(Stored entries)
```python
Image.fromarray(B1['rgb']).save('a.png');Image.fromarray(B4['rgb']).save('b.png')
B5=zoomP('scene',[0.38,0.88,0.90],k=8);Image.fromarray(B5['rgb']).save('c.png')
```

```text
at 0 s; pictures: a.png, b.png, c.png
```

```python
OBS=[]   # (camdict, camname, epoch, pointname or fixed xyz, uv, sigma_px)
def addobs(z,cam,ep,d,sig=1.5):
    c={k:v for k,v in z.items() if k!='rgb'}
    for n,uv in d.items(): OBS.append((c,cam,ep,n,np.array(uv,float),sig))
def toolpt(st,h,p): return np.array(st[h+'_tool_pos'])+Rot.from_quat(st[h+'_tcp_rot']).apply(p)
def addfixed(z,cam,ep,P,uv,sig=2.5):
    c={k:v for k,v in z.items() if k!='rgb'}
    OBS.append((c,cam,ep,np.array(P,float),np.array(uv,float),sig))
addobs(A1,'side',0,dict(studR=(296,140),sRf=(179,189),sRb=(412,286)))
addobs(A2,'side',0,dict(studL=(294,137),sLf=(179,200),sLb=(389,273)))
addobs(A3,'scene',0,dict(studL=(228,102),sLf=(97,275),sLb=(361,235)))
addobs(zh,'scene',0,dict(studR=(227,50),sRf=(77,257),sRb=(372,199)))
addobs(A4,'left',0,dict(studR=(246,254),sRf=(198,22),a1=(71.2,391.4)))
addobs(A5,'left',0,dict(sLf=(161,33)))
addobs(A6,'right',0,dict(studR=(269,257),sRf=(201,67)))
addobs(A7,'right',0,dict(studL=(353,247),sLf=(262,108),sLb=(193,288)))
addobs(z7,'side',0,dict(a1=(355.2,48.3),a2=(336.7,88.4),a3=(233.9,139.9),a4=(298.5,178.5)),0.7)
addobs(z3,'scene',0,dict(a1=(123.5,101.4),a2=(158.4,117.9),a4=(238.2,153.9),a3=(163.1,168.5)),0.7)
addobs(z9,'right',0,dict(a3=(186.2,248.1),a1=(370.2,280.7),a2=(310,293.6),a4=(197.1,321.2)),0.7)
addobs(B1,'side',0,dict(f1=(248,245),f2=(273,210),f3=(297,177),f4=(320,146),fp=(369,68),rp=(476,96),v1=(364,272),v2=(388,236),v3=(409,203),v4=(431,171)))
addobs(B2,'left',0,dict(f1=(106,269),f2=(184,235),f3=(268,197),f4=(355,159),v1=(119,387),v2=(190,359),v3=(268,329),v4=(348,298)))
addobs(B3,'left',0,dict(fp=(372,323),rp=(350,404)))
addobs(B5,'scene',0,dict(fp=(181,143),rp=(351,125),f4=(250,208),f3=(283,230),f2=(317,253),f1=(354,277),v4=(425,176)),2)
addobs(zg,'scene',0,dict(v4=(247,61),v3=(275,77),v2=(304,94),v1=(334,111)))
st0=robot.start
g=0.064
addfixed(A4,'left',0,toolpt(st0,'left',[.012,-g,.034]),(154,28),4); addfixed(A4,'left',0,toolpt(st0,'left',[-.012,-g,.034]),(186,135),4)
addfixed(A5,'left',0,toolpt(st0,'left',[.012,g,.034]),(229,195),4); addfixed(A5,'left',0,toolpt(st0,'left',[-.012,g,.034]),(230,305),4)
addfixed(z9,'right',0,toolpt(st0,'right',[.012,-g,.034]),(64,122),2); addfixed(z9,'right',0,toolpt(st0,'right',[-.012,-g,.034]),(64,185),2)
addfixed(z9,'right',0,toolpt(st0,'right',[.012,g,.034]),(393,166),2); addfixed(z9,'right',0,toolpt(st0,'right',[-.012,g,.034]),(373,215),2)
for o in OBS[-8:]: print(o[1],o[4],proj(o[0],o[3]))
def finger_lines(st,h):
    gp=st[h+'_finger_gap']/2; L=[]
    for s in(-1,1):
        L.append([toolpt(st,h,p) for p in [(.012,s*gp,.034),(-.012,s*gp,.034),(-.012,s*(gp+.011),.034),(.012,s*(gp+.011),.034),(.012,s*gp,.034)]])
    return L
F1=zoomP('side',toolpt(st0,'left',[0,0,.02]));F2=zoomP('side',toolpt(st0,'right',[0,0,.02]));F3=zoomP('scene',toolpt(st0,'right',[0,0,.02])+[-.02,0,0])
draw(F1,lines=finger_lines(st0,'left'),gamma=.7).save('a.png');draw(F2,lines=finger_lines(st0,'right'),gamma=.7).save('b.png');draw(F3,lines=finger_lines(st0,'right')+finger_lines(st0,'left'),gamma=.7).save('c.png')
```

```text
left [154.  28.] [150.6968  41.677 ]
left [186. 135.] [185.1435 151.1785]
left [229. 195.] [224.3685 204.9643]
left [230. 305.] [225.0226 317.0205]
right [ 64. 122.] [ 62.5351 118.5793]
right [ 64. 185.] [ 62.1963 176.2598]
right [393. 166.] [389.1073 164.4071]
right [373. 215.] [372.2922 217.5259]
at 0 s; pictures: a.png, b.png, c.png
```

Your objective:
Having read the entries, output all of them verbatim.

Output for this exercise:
```python
Image.fromarray(B1['rgb']).save('a.png');Image.fromarray(B4['rgb']).save('b.png')
B5=zoomP('scene',[0.38,0.88,0.90],k=8);Image.fromarray(B5['rgb']).save('c.png')
```

```text
at 0 s; pictures: a.png, b.png, c.png
```

```python
OBS=[]   # (camdict, camname, epoch, pointname or fixed xyz, uv, sigma_px)
def addobs(z,cam,ep,d,sig=1.5):
    c={k:v for k,v in z.items() if k!='rgb'}
    for n,uv in d.items(): OBS.append((c,cam,ep,n,np.array(uv,float),sig))
def toolpt(st,h,p): return np.array(st[h+'_tool_pos'])+Rot.from_quat(st[h+'_tcp_rot']).apply(p)
def addfixed(z,cam,ep,P,uv,sig=2.5):
    c={k:v for k,v in z.items() if k!='rgb'}
    OBS.append((c,cam,ep,np.array(P,float),np.array(uv,float),sig))
addobs(A1,'side',0,dict(studR=(296,140),sRf=(179,189),sRb=(412,286)))
addobs(A2,'side',0,dict(studL=(294,137),sLf=(179,200),sLb=(389,273)))
addobs(A3,'scene',0,dict(studL=(228,102),sLf=(97,275),sLb=(361,235)))
addobs(zh,'scene',0,dict(studR=(227,50),sRf=(77,257),sRb=(372,199)))
addobs(A4,'left',0,dict(studR=(246,254),sRf=(198,22),a1=(71.2,391.4)))
addobs(A5,'left',0,dict(sLf=(161,33)))
addobs(A6,'right',0,dict(studR=(269,257),sRf=(201,67)))
addobs(A7,'right',0,dict(studL=(353,247),sLf=(262,108),sLb=(193,288)))
addobs(z7,'side',0,dict(a1=(355.2,48.3),a2=(336.7,88.4),a3=(233.9,139.9),a4=(298.5,178.5)),0.7)
addobs(z3,'scene',0,dict(a1=(123.5,101.4),a2=(158.4,117.9),a4=(238.2,153.9),a3=(163.1,168.5)),0.7)
addobs(z9,'right',0,dict(a3=(186.2,248.1),a1=(370.2,280.7),a2=(310,293.6),a4=(197.1,321.2)),0.7)
addobs(B1,'side',0,dict(f1=(248,245),f2=(273,210),f3=(297,177),f4=(320,146),fp=(369,68),rp=(476,96),v1=(364,272),v2=(388,236),v3=(409,203),v4=(431,171)))
addobs(B2,'left',0,dict(f1=(106,269),f2=(184,235),f3=(268,197),f4=(355,159),v1=(119,387),v2=(190,359),v3=(268,329),v4=(348,298)))
addobs(B3,'left',0,dict(fp=(372,323),rp=(350,404)))
addobs(B5,'scene',0,dict(fp=(181,143),rp=(351,125),f4=(250,208),f3=(283,230),f2=(317,253),f1=(354,277),v4=(425,176)),2)
addobs(zg,'scene',0,dict(v4=(247,61),v3=(275,77),v2=(304,94),v1=(334,111)))
st0=robot.start
g=0.064
addfixed(A4,'left',0,toolpt(st0,'left',[.012,-g,.034]),(154,28),4); addfixed(A4,'left',0,toolpt(st0,'left',[-.012,-g,.034]),(186,135),4)
addfixed(A5,'left',0,toolpt(st0,'left',[.012,g,.034]),(229,195),4); addfixed(A5,'left',0,toolpt(st0,'left',[-.012,g,.034]),(230,305),4)
addfixed(z9,'right',0,toolpt(st0,'right',[.012,-g,.034]),(64,122),2); addfixed(z9,'right',0,toolpt(st0,'right',[-.012,-g,.034]),(64,185),2)
addfixed(z9,'right',0,toolpt(st0,'right',[.012,g,.034]),(393,166),2); addfixed(z9,'right',0,toolpt(st0,'right',[-.012,g,.034]),(373,215),2)
for o in OBS[-8:]: print(o[1],o[4],proj(o[0],o[3]))
def finger_lines(st,h):
    gp=st[h+'_finger_gap']/2; L=[]
    for s in(-1,1):
        L.append([toolpt(st,h,p) for p in [(.012,s*gp,.034),(-.012,s*gp,.034),(-.012,s*(gp+.011),.034),(.012,s*(gp+.011),.034),(.012,s*gp,.034)]])
    return L
F1=zoomP('side',toolpt(st0,'left',[0,0,.02]));F2=zoomP('side',toolpt(st0,'right',[0,0,.02]));F3=zoomP('scene',toolpt(st0,'right',[0,0,.02])+[-.02,0,0])
draw(F1,lines=finger_lines(st0,'left'),gamma=.7).save('a.png');draw(F2,lines=finger_lines(st0,'right'),gamma=.7).save('b.png');draw(F3,lines=finger_lines(st0,'right')+finger_lines(st0,'left'),gamma=.7).save('c.png')
```

```text
left [154.  28.] [150.6968  41.677 ]
left [186. 135.] [185.1435 151.1785]
left [229. 195.] [224.3685 204.9643]
left [230. 305.] [225.0226 317.0205]
right [ 64. 122.] [ 62.5351 118.5793]
right [ 64. 185.] [ 62.1963 176.2598]
right [393. 166.] [389.1073 164.4071]
right [373. 215.] [372.2922 217.5259]
at 0 s; pictures: a.png, b.png, c.png
```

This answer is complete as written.